In ordinary circumstances, an employer may only stand down an employee during a period in which the employee cannot be usefully employed because one of the following circumstances:
(a) industrial action
(b) a breakdown of a breakdown of machinery or equipment, if the employer cannot reasonably be held responsible for the breakdown;
(c) a stoppage of work for any cause for which the employer cannot reasonably be held responsible,
(see section 524 of the FW Act).
The provisions under s 524 of the FW Act set a high bar for employers to stand down employees, given that employees are not paid during a stand down period. Previous case law has made it clear that a ‘stoppage’ has to be more than a reduction in work.1
In May 2020, Thomas Foods International stood down a clerk in its expert documentation team for an indefinite period, relying on there being a stoppage of work pursuant to s 524 of the FW Act. After five weeks of being stood down without pay, and with no indication of when the stand down period would end, the employee requested to be made redundant. Although the employer eventually agreed to the redundancy, the Fair Work Commission considered whether the employer had the right to stand the employee down for the period prior to termination.

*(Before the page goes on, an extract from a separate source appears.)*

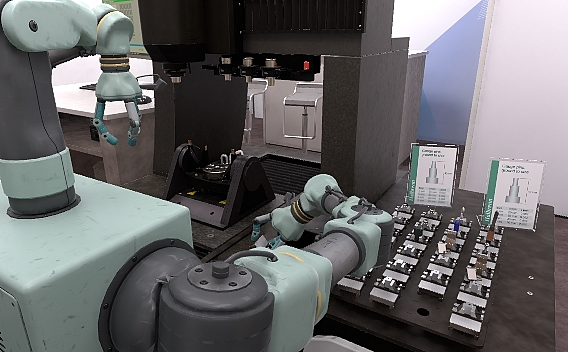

While the Commission recognised that the demand for the level of work in the employee’s business unit reduced in response to the pandemic, it was not a stoppage of work within the meaning of s 524 of the FW Act. It further considered that although it was fair for Thomas Foods to reduce working hours in the export documentation team, it was unfair for the employer to impose the whole burden of reduction in hours on one employee (the clerk) whilst retaining full time employment amongst other members of the business unit.

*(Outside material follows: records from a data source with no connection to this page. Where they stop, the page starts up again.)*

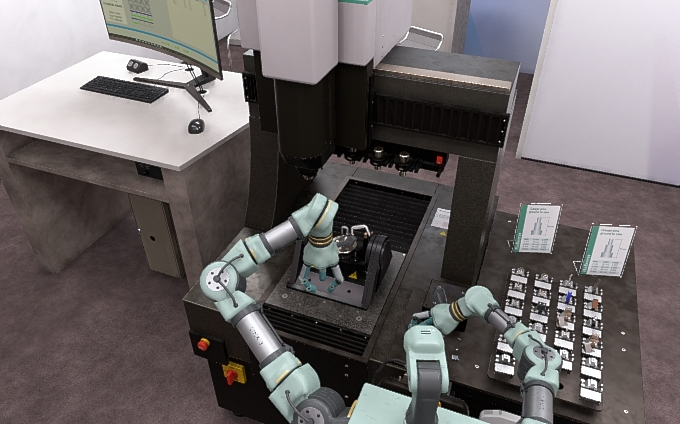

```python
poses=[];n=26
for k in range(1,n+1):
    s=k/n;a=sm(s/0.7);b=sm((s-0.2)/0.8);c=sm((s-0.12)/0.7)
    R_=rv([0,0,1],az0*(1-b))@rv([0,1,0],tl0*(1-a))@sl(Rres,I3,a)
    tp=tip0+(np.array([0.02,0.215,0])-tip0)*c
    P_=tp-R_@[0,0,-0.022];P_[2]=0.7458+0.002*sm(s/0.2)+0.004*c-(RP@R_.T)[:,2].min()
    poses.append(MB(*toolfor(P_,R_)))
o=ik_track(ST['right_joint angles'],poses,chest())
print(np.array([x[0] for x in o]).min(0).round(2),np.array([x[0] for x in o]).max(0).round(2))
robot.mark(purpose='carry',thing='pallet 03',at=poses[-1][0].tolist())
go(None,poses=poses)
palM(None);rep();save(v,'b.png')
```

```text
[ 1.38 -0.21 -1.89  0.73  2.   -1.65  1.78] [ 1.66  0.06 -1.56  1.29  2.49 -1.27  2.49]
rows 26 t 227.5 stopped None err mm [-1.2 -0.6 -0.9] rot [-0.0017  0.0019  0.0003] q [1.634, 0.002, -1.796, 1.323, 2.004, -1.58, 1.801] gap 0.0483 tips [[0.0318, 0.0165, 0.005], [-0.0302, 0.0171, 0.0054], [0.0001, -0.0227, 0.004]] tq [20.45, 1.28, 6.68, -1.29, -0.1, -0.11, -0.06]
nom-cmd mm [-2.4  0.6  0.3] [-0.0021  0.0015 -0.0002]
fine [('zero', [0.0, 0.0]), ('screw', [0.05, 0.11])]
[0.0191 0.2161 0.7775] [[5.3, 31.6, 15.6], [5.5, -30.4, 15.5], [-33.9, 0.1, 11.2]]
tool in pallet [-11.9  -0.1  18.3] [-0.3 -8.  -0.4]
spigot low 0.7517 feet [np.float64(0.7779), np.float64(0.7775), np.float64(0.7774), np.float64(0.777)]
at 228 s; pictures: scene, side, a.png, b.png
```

In ultimately determining that the stand down was inconsistent with the FW Act, Deputy President Anderson said,
“A fair approach would have been for Thomas Foods to apply some apportionment to the reduction to comparable employees in the export documentation team, not singularly to [the clerk].”
In a similar decision this month, Deputy President Anderson again reiterated that the burden of reducing labour costs should not fall on one employee.
In April 2020, manufacturer Ideal Acrylics stood down a full-time machinist, also relying on there being a stoppage of work under s 524 of the FW Act. During the stand-down period, one of its directors filled the machinist’s duties.
The Commission found that although Ideal Acrylics had experienced a slowing of demand for orders due to the pandemic’s economic effect which did warrant a reduction in labour costs, the work of Ideal Acrylics did not stop. It therefore did not constitute a stoppage of work under s 524.
The Commission also found that the machinist could have been “usefully employed” during the stand down period, given that from time to time he performed fabrication work. The Deputy President considered it unfair that other fabricators in the business retained their full-time hours and income unchanged whilst the machinist was stood down for three months without pay. The Deputy President again noted,
“A fair approach would have been for Ideal Acrylics to apply some apportionment to the reduction of labour between [the machinist] and other manufacturing employees performing work that he was also capable of performing.”
On 9 April 2020, the FW Act was amended to include additional provisions to allow employers to stand down employees, either partially or in full, during the COVID-19 pandemic if they meet the eligibility requirements for the Jobkeeper wage subsidy scheme (see our guide here for further information). These Jobkeeper enabling stand down directions will cease when the scheme ends but are broader in scope than the stand down powers under s 524.
In summary, a Jobkeeper enabling stand down direction allows employers to direct employees to reduce their days and hours of work, including reducing their hours to nil, if the employee cannot be usefully employed for their normal days or hours because of changes to the business attributable to the COVID-19 pandemic. An employee who is the subject of such a direction is not be paid for the hours they did not work, however the employee must still be paid the “minimum payment guarantee”.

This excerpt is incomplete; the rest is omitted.